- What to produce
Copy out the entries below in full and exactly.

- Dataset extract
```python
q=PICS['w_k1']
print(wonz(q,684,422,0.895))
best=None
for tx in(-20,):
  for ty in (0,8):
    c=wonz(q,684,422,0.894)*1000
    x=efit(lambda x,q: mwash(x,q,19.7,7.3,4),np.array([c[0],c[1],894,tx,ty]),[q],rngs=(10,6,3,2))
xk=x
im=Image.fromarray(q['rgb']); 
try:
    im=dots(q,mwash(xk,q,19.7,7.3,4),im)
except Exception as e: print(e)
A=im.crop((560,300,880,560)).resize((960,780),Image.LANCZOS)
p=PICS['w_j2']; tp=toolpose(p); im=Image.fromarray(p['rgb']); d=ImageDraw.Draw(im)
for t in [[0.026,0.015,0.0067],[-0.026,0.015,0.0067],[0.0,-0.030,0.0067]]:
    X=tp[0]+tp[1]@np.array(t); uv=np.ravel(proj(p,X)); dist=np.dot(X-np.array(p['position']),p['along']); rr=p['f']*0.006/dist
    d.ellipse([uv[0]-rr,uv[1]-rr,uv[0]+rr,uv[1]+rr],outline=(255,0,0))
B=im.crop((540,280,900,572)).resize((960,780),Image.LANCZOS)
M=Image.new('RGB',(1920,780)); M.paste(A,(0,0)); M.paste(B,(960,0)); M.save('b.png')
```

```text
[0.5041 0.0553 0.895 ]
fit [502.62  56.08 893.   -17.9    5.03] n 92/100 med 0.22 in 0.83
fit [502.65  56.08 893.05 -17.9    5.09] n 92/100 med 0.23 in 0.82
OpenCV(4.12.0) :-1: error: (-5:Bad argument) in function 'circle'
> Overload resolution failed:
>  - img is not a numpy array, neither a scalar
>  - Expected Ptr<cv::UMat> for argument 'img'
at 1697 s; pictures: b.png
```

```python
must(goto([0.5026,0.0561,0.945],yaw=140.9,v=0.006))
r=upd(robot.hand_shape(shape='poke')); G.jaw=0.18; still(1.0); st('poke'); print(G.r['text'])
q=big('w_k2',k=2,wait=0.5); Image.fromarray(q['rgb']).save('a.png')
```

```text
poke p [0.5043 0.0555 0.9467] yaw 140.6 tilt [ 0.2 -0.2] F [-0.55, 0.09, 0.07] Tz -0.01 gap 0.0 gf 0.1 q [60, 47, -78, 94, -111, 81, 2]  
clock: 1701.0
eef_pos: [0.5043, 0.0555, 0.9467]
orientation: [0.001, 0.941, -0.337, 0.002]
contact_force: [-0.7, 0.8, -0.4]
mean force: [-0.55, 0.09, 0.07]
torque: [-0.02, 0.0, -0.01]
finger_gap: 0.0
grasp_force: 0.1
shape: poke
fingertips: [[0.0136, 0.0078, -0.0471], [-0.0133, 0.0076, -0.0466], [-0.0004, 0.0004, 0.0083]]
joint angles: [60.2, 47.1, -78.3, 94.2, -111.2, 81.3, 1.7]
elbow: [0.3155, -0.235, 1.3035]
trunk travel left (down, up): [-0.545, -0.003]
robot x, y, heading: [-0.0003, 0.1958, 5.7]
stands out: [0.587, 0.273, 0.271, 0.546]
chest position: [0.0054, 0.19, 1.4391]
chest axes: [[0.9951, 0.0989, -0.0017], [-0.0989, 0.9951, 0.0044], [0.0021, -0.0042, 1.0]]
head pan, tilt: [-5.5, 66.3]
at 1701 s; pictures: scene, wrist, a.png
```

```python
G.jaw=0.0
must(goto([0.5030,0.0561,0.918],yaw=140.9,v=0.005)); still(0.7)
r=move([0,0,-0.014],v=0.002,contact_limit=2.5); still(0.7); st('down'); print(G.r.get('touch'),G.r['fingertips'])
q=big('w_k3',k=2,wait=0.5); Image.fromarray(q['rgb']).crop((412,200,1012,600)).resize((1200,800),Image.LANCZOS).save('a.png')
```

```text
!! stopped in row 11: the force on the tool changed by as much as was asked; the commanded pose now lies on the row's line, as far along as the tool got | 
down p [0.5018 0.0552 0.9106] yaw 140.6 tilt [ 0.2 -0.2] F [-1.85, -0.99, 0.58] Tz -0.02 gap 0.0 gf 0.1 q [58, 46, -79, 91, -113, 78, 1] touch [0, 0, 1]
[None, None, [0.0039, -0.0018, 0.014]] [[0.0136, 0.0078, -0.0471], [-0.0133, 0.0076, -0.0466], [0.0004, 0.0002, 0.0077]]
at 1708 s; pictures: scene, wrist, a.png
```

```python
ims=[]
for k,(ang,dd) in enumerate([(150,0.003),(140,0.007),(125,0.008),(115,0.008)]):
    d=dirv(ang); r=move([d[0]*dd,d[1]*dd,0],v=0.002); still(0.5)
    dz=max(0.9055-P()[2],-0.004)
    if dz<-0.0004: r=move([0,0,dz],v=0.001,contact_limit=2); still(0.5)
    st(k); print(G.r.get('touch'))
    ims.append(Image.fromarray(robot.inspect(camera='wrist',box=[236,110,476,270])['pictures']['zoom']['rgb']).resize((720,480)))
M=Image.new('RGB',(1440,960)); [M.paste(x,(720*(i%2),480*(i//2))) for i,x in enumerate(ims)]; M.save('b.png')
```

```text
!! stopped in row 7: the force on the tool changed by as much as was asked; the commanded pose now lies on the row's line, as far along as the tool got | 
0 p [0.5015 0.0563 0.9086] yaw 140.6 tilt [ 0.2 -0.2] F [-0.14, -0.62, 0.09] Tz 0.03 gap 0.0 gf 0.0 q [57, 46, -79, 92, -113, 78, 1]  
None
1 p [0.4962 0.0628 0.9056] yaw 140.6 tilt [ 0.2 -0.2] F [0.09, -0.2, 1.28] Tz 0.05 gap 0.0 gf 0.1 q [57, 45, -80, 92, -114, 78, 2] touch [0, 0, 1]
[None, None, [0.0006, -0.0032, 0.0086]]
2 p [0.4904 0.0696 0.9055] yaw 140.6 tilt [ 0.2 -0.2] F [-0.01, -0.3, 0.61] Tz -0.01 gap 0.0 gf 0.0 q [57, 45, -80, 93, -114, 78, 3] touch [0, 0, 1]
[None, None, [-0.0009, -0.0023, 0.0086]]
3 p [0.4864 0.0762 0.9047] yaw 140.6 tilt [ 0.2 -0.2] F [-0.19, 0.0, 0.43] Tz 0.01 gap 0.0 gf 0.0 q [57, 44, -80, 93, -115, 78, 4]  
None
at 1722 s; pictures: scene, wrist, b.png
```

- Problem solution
```python
q=PICS['w_k1']
print(wonz(q,684,422,0.895))
best=None
for tx in(-20,):
  for ty in (0,8):
    c=wonz(q,684,422,0.894)*1000
    x=efit(lambda x,q: mwash(x,q,19.7,7.3,4),np.array([c[0],c[1],894,tx,ty]),[q],rngs=(10,6,3,2))
xk=x
im=Image.fromarray(q['rgb']); 
try:
    im=dots(q,mwash(xk,q,19.7,7.3,4),im)
except Exception as e: print(e)
A=im.crop((560,300,880,560)).resize((960,780),Image.LANCZOS)
p=PICS['w_j2']; tp=toolpose(p); im=Image.fromarray(p['rgb']); d=ImageDraw.Draw(im)
for t in [[0.026,0.015,0.0067],[-0.026,0.015,0.0067],[0.0,-0.030,0.0067]]:
    X=tp[0]+tp[1]@np.array(t); uv=np.ravel(proj(p,X)); dist=np.dot(X-np.array(p['position']),p['along']); rr=p['f']*0.006/dist
    d.ellipse([uv[0]-rr,uv[1]-rr,uv[0]+rr,uv[1]+rr],outline=(255,0,0))
B=im.crop((540,280,900,572)).resize((960,780),Image.LANCZOS)
M=Image.new('RGB',(1920,780)); M.paste(A,(0,0)); M.paste(B,(960,0)); M.save('b.png')
```

```text
[0.5041 0.0553 0.895 ]
fit [502.62  56.08 893.   -17.9    5.03] n 92/100 med 0.22 in 0.83
fit [502.65  56.08 893.05 -17.9    5.09] n 92/100 med 0.23 in 0.82
OpenCV(4.12.0) :-1: error: (-5:Bad argument) in function 'circle'
> Overload resolution failed:
>  - img is not a numpy array, neither a scalar
>  - Expected Ptr<cv::UMat> for argument 'img'
at 1697 s; pictures: b.png
```

```python
must(goto([0.5026,0.0561,0.945],yaw=140.9,v=0.006))
r=upd(robot.hand_shape(shape='poke')); G.jaw=0.18; still(1.0); st('poke'); print(G.r['text'])
q=big('w_k2',k=2,wait=0.5); Image.fromarray(q['rgb']).save('a.png')
```

```text
poke p [0.5043 0.0555 0.9467] yaw 140.6 tilt [ 0.2 -0.2] F [-0.55, 0.09, 0.07] Tz -0.01 gap 0.0 gf 0.1 q [60, 47, -78, 94, -111, 81, 2]  
clock: 1701.0
eef_pos: [0.5043, 0.0555, 0.9467]
orientation: [0.001, 0.941, -0.337, 0.002]
contact_force: [-0.7, 0.8, -0.4]
mean force: [-0.55, 0.09, 0.07]
torque: [-0.02, 0.0, -0.01]
finger_gap: 0.0
grasp_force: 0.1
shape: poke
fingertips: [[0.0136, 0.0078, -0.0471], [-0.0133, 0.0076, -0.0466], [-0.0004, 0.0004, 0.0083]]
joint angles: [60.2, 47.1, -78.3, 94.2, -111.2, 81.3, 1.7]
elbow: [0.3155, -0.235, 1.3035]
trunk travel left (down, up): [-0.545, -0.003]
robot x, y, heading: [-0.0003, 0.1958, 5.7]
stands out: [0.587, 0.273, 0.271, 0.546]
chest position: [0.0054, 0.19, 1.4391]
chest axes: [[0.9951, 0.0989, -0.0017], [-0.0989, 0.9951, 0.0044], [0.0021, -0.0042, 1.0]]
head pan, tilt: [-5.5, 66.3]
at 1701 s; pictures: scene, wrist, a.png
```

```python
G.jaw=0.0
must(goto([0.5030,0.0561,0.918],yaw=140.9,v=0.005)); still(0.7)
r=move([0,0,-0.014],v=0.002,contact_limit=2.5); still(0.7); st('down'); print(G.r.get('touch'),G.r['fingertips'])
q=big('w_k3',k=2,wait=0.5); Image.fromarray(q['rgb']).crop((412,200,1012,600)).resize((1200,800),Image.LANCZOS).save('a.png')
```

```text
!! stopped in row 11: the force on the tool changed by as much as was asked; the commanded pose now lies on the row's line, as far along as the tool got | 
down p [0.5018 0.0552 0.9106] yaw 140.6 tilt [ 0.2 -0.2] F [-1.85, -0.99, 0.58] Tz -0.02 gap 0.0 gf 0.1 q [58, 46, -79, 91, -113, 78, 1] touch [0, 0, 1]
[None, None, [0.0039, -0.0018, 0.014]] [[0.0136, 0.0078, -0.0471], [-0.0133, 0.0076, -0.0466], [0.0004, 0.0002, 0.0077]]
at 1708 s; pictures: scene, wrist, a.png
```

```python
ims=[]
for k,(ang,dd) in enumerate([(150,0.003),(140,0.007),(125,0.008),(115,0.008)]):
    d=dirv(ang); r=move([d[0]*dd,d[1]*dd,0],v=0.002); still(0.5)
    dz=max(0.9055-P()[2],-0.004)
    if dz<-0.0004: r=move([0,0,dz],v=0.001,contact_limit=2); still(0.5)
    st(k); print(G.r.get('touch'))
    ims.append(Image.fromarray(robot.inspect(camera='wrist',box=[236,110,476,270])['pictures']['zoom']['rgb']).resize((720,480)))
M=Image.new('RGB',(1440,960)); [M.paste(x,(720*(i%2),480*(i//2))) for i,x in enumerate(ims)]; M.save('b.png')
```

```text
!! stopped in row 7: the force on the tool changed by as much as was asked; the commanded pose now lies on the row's line, as far along as the tool got | 
0 p [0.5015 0.0563 0.9086] yaw 140.6 tilt [ 0.2 -0.2] F [-0.14, -0.62, 0.09] Tz 0.03 gap 0.0 gf 0.0 q [57, 46, -79, 92, -113, 78, 1]  
None
1 p [0.4962 0.0628 0.9056] yaw 140.6 tilt [ 0.2 -0.2] F [0.09, -0.2, 1.28] Tz 0.05 gap 0.0 gf 0.1 q [57, 45, -80, 92, -114, 78, 2] touch [0, 0, 1]
[None, None, [0.0006, -0.0032, 0.0086]]
2 p [0.4904 0.0696 0.9055] yaw 140.6 tilt [ 0.2 -0.2] F [-0.01, -0.3, 0.61] Tz -0.01 gap 0.0 gf 0.0 q [57, 45, -80, 93, -114, 78, 3] touch [0, 0, 1]
[None, None, [-0.0009, -0.0023, 0.0086]]
3 p [0.4864 0.0762 0.9047] yaw 140.6 tilt [ 0.2 -0.2] F [-0.19, 0.0, 0.43] Tz 0.01 gap 0.0 gf 0.0 q [57, 44, -80, 93, -115, 78, 4]  
None
at 1722 s; pictures: scene, wrist, b.png
```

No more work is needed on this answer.